Before we answer, perhaps you want a bit of context. A pressure of 100 kPa is close to a normal atmospheric pressure here on Earth, while 90 kPa is a typical pressure in the eye of a very strong hurricane. At first glance, this looks like a big atmospheric pressure difference that should be reported.

Figure 1.1 Should Chicken Little be scared by a 10 kPa pressure drop? Should they declare that the sky is falling? It depends. Artwork by Asher/Anya Hurst.

The correct answer, to no one’s satisfaction except a scientist, is that it depends. On what, you ask? It depends on the uncertainty in their two values. If Chicken Little is using a modern digital barometer with a pressure‐sensing electronic transducer, then the uncertainty on the measurements is only a few kilopascals (approximately 2%). In this case, the drop is large compared to the uncertainty and they should run to report it. If, however, they were judging the atmospheric pressure based on the rise time of a balloon, then the uncertainty estimate on these numbers could be something like 30%. The 10 kPa discrepancy, that is, the difference between the two numbers, is quite a bit less than the 30 kPa uncertainty on either number, so they should not report it, as the difference is not meaningful. What if they made the first measurement of 100 kPa with a modern barometer and the second measurement of 90 kPa with the rising balloon? The combined uncertainty (simply adding the two uncertainties) is still greater than the discrepancy, so they should not report it. However, because atmospheric pressure only varies by about 10 kPa, if the measurement techniques were reversed and they measured 100 kPa with the rising balloon and then 90 kPa with the digital barometer, meaning that the range is between 88 and 92 kPa with the typical uncertainty of such devices, then Chicken Little should report the very low atmospheric pressure regardless of what it was the day before. The uncertainty on the numbers makes all the difference in whether their measurements warrant action.

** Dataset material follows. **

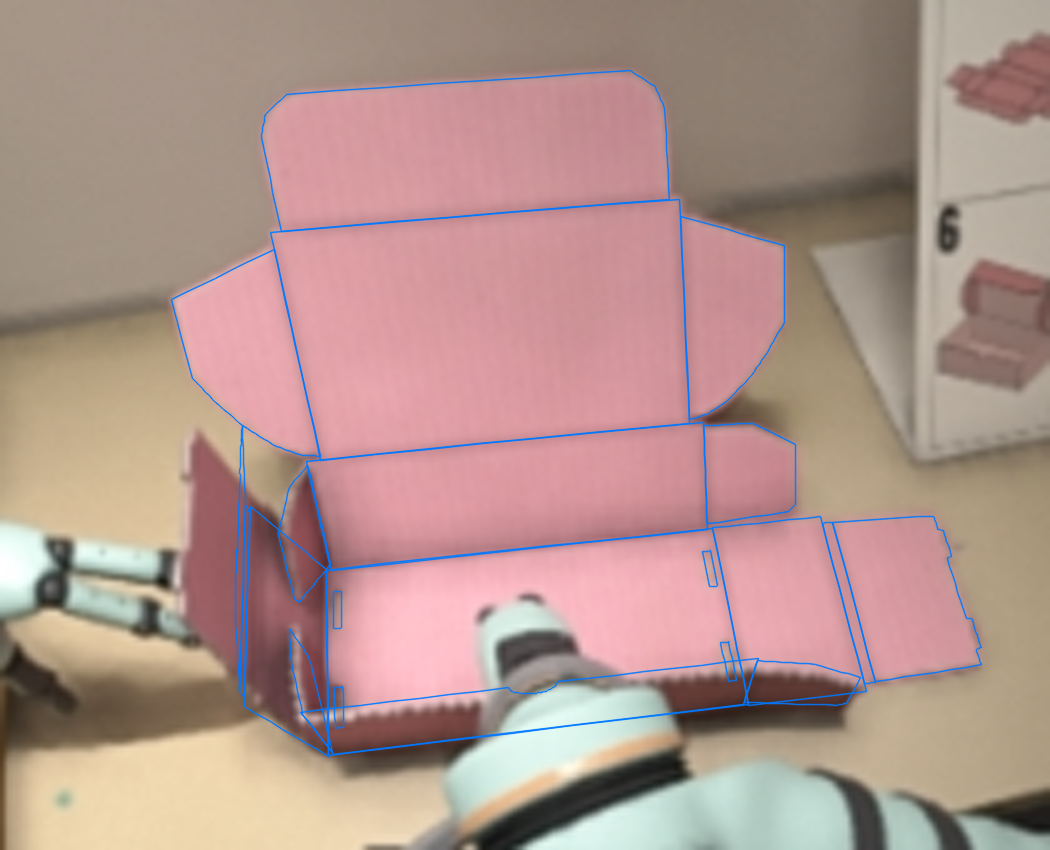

Discrepancy:  The difference between two numbers.

Quick and Easy for Section 1.1

The interpretation of numbers depends on their uncertainty.

1.2 Uncertainty Ascribes Meaning to Values

The story mentioned in the preceding text illustrates a main premise of science—the meaning of a particular number cannot be properly understood without a value for the uncertainty surrounding that number. This is especially important when, like in the abovementioned example, two numbers are being compared. You can calculate the difference between the two numbers, but this is not enough; it is only with the uncertainty intervals around the two values that it becomes possible to ascribe a judgment on whether the two numbers are basically the same or fundamentally different.

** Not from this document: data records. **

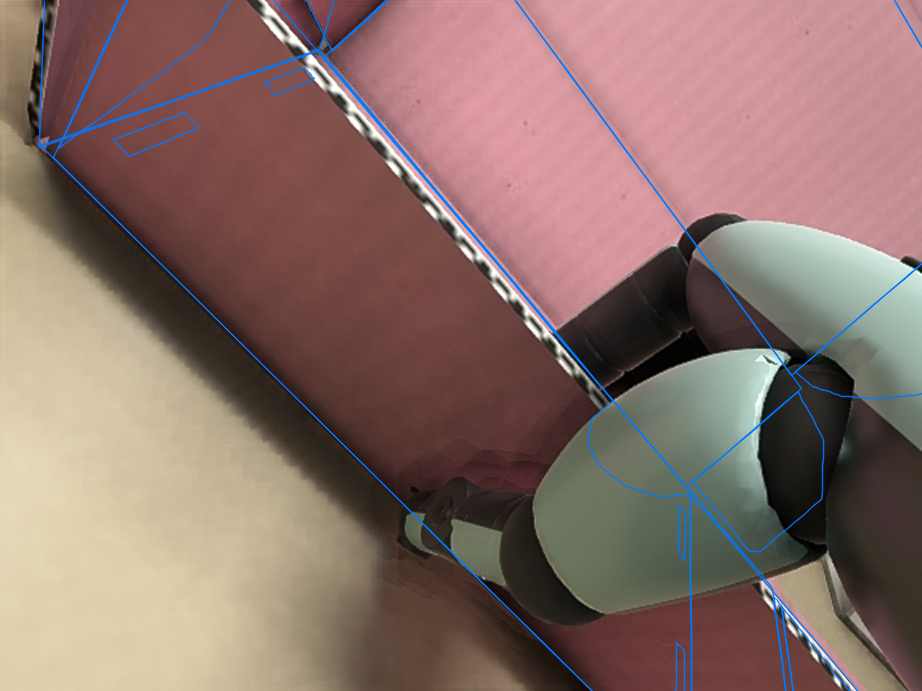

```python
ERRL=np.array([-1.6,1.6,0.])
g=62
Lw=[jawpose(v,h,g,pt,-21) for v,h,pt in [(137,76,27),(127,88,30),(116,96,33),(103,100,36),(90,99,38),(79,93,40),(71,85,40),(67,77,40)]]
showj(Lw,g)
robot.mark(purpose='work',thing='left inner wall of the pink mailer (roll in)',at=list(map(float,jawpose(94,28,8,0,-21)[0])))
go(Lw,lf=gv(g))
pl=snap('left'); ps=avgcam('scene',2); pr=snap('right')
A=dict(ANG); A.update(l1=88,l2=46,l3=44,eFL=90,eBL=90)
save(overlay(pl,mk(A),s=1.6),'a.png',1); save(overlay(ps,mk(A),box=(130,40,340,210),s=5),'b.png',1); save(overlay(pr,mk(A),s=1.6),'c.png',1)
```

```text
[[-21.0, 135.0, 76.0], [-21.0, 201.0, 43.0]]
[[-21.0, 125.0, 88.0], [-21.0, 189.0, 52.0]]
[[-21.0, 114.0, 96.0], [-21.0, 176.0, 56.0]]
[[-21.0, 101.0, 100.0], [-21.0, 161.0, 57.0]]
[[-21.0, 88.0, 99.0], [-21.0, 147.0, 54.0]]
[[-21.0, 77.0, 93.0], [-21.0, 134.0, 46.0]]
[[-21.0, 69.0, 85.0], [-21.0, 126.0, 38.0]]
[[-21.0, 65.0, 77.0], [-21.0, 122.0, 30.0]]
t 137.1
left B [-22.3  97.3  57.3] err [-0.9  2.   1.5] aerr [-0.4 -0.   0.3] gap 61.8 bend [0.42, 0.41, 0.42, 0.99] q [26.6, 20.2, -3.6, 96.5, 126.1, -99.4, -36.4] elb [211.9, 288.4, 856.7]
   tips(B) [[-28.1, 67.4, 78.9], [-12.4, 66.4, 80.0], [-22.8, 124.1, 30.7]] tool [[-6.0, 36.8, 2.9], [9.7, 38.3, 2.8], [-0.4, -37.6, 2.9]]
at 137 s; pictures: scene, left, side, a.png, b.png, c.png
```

Uncertainty is the amount that a measured or calculated number could be off from the true value. This can sometimes be inferred from the significant digits reported on the number, with the last nonzero digit indicating the degree of accuracy of the number. This would work except for two things: the first is that calculators, computers, and digital sensors make it very easy to report many digits beyond the true accuracy of the number; and the second is that many people have forgotten their middle school math unit on significant figures. Numbers are often reported with more nonzero digits than they should have, including in scientific experiments. If you trust that the source of the number took into account the sources of uncertainty when reporting the value, then you can proceed with this assumption of nonzero digits being the accuracy of the value; otherwise, caution is highly advised when using this technique to determine uncertainty.